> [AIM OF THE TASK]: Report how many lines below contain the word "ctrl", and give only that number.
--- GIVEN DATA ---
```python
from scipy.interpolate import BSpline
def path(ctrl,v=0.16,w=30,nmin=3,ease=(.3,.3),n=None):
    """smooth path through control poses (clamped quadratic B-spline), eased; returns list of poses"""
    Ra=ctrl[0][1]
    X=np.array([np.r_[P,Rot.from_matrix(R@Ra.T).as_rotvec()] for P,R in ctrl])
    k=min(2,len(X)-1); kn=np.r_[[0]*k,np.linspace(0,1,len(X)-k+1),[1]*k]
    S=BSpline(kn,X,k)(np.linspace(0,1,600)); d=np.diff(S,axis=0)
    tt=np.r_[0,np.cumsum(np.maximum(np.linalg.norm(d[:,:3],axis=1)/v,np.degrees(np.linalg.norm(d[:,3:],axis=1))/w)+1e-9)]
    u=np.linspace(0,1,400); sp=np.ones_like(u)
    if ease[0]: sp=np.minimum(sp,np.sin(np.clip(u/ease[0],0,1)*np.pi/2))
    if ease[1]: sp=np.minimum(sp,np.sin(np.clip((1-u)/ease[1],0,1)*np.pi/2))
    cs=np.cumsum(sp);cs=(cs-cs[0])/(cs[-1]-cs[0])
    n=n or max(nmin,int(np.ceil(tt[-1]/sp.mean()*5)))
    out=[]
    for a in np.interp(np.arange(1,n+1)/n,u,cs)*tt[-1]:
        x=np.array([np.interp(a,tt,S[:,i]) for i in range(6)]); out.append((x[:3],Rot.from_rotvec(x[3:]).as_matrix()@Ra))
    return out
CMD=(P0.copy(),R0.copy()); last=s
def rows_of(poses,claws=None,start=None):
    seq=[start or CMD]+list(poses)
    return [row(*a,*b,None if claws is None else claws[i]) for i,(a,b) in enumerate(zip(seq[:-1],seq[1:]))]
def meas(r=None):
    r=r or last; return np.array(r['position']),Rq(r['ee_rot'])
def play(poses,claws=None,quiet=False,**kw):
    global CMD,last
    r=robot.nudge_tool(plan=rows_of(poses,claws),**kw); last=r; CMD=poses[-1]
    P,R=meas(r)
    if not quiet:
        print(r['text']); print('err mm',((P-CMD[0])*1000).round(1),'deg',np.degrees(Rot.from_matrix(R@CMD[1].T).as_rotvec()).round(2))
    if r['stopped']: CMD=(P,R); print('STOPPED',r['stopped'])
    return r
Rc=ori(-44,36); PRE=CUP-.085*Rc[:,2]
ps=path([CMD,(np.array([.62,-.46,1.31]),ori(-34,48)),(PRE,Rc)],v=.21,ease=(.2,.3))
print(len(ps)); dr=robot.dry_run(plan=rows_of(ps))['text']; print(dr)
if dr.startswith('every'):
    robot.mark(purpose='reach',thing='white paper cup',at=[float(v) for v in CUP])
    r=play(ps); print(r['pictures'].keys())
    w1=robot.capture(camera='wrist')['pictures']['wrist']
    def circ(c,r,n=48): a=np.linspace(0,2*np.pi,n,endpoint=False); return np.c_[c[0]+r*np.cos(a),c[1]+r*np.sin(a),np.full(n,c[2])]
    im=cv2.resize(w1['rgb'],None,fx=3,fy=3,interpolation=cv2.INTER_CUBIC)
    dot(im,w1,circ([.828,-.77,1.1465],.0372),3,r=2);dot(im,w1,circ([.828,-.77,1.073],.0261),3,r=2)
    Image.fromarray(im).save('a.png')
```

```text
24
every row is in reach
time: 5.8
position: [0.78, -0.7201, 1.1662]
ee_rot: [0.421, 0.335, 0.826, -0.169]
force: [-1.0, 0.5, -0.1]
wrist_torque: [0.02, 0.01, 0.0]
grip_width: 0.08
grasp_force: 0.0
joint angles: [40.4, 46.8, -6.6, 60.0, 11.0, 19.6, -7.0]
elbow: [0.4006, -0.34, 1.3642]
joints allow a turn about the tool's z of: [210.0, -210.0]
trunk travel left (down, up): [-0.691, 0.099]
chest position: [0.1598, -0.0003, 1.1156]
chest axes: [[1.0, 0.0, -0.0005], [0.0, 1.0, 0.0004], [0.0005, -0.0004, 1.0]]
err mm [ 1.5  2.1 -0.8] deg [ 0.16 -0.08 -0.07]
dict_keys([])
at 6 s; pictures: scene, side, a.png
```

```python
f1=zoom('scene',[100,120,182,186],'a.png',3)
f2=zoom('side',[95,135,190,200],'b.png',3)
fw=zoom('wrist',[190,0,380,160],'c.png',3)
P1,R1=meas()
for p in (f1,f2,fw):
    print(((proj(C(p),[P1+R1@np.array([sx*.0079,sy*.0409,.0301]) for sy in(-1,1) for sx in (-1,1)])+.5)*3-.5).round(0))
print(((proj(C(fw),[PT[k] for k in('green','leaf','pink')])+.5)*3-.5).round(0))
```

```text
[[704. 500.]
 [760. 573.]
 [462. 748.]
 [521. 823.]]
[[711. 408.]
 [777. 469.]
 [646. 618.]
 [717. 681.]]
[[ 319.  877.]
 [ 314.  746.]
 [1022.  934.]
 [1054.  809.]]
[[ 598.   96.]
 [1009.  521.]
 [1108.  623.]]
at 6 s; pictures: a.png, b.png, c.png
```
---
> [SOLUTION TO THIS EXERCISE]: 3